And it turned out General Franks decided to do something notwithstanding the fact that that division was not available, and therefore he achieved some advantage, a surprise, not strategic surprise, but tactical surprise.
Almost instantaneously after the initiation of the conflict, it was clear we weren't going to be able to get that division in the north, and it was sent south and came in from the south.
(CROSSTALK)
PETER PACE, VICE CHAIR, JOINT CHIEFS OF STAFF: Exactly right.
QUESTION: So you were not blaming -- just to make it clear -- you were not blaming the Turks...
RUMSFELD: I wasn't at all. They're a sovereign nation, they make their own decision. And that's why I was so diplomatic in how I said it.
QUESTION: Mr. Secretary, human rights groups continue to criticize what they described as systematic abuses in the interrogation process. The ACLU today released a memo they obtained from the Army by General Sanchez in September '93, and they said that contained 12 techniques that far exceeded -- interrogation techniques -- far exceeded limits established by the Army's own field manual.
Human Rights Watch issued a release today talking about a case of a Yemeni businessman. They're saying this is reverse rendition, in which he was arrested by the Egyptians and then rendered to Guantanamo.
And the quote on that is: "The Bush administration continues to believe that by invoking the word terror it can detain anyone in any corner of the world without any oversight."
And I wonder if you would just respond to the suggestion that there is a systemic problem rather than the kinds of individual abuses we've heard of before?
RUMSFELD: I don't believe there's been a single one of the investigations that have been conducted, which has got to be six, seven, eight or nine...

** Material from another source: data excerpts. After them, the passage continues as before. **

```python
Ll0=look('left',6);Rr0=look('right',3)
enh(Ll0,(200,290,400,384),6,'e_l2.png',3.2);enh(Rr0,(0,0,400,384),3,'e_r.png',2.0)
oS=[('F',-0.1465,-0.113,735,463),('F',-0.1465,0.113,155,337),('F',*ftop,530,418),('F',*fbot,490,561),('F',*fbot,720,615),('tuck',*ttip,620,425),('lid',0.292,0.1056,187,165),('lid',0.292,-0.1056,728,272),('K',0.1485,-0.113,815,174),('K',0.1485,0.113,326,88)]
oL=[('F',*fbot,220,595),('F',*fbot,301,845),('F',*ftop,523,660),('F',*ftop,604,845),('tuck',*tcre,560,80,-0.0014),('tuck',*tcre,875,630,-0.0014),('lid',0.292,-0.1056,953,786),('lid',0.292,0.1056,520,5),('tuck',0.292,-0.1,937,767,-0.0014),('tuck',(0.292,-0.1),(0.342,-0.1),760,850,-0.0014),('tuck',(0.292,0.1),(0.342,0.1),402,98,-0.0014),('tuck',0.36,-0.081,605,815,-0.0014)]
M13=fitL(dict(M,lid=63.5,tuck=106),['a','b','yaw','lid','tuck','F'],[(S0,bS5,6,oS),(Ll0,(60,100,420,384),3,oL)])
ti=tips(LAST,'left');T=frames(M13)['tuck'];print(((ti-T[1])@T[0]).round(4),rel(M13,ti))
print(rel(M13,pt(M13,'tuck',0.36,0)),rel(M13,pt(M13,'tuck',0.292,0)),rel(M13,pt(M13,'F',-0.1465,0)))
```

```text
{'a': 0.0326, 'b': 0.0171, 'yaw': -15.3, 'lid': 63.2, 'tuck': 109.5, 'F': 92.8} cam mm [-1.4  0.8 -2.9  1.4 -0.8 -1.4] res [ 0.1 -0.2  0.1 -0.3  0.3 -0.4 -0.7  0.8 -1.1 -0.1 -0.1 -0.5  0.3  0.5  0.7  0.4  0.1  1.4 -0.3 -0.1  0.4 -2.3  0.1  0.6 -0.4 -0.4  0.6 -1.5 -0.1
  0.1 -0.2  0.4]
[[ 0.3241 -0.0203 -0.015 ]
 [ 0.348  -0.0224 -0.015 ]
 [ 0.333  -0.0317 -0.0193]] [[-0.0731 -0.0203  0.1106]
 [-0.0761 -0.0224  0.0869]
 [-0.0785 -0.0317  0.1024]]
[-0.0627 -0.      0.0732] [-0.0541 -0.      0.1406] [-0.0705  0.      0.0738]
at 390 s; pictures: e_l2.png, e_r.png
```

PACE: Ten major reviews and 300 individual investigations of one kind or another.
RUMSFELD: And have you seen one that characterized it as systematic or systemic?
PACE: No, sir.
RUMSFELD: I haven't either.
QUESTION: Mr. Secretary, are you frustrated in the least that the Iraqis have failed to reach an agreement to install a new government?
Today, the national assembly again failed to elect a speaker to parliament and two deputies.
And is there a concern that as this political limbo drags on that it affects the security situation on the ground?
RUMSFELD: This limbo business is really gaining currency here today, isn't it?
(LAUGHTER)
That's nice.
"Frustrated" is not a word I would use to characterize my feelings.
How would I characterize it? Well, dictatorships have the characteristic of being efficient. They don't have to worry about the press. They don't have to worry about parliaments. They don't have to worry about a court system. They just do things efficiently, immediately, poorly but quickly.
The Iraqis are on a path to develop a constitution in a year. It took us from 1776 to 1789.
We have our elections the first week in November. And we end up putting a Congress in place the first week of January that then begins the process of figuring out who is on what committee and how do we do that, and we don't even put a president in place until January 20th.
What is all -- what's happening over there?
What's happening over there is politics. People voted January 30th. They are not skilled at that. They don't do this every two years or every four years as we do in our country. They haven't done it for decades. And if they did do it, it was a put-up arrangement where 98 percent of the people voted exactly the way they were told and the others were punished.
So what do we think about all this?
Well, we think that they had a governing council. They then had an interim government.
They are now going to, some time in the next day, week, whatever, have a transitional government.
They're then going to develop a constitution. They're then going to have a referendum and vote on the constitution by the Iraqi people, and then they are going to have another election under the new constitution and have a permanent Iraqi government.
Will they get there? Sure. Is it going to be as efficient as a dictatorship? No.
Is it going to be vastly more desirable? You bet. Is there going to be a tug and a pull and a debate and argument and, "What about this and what about that?" Sure, it will be, and it's going on right now. And it's tough stuff, because there's a lot at stake.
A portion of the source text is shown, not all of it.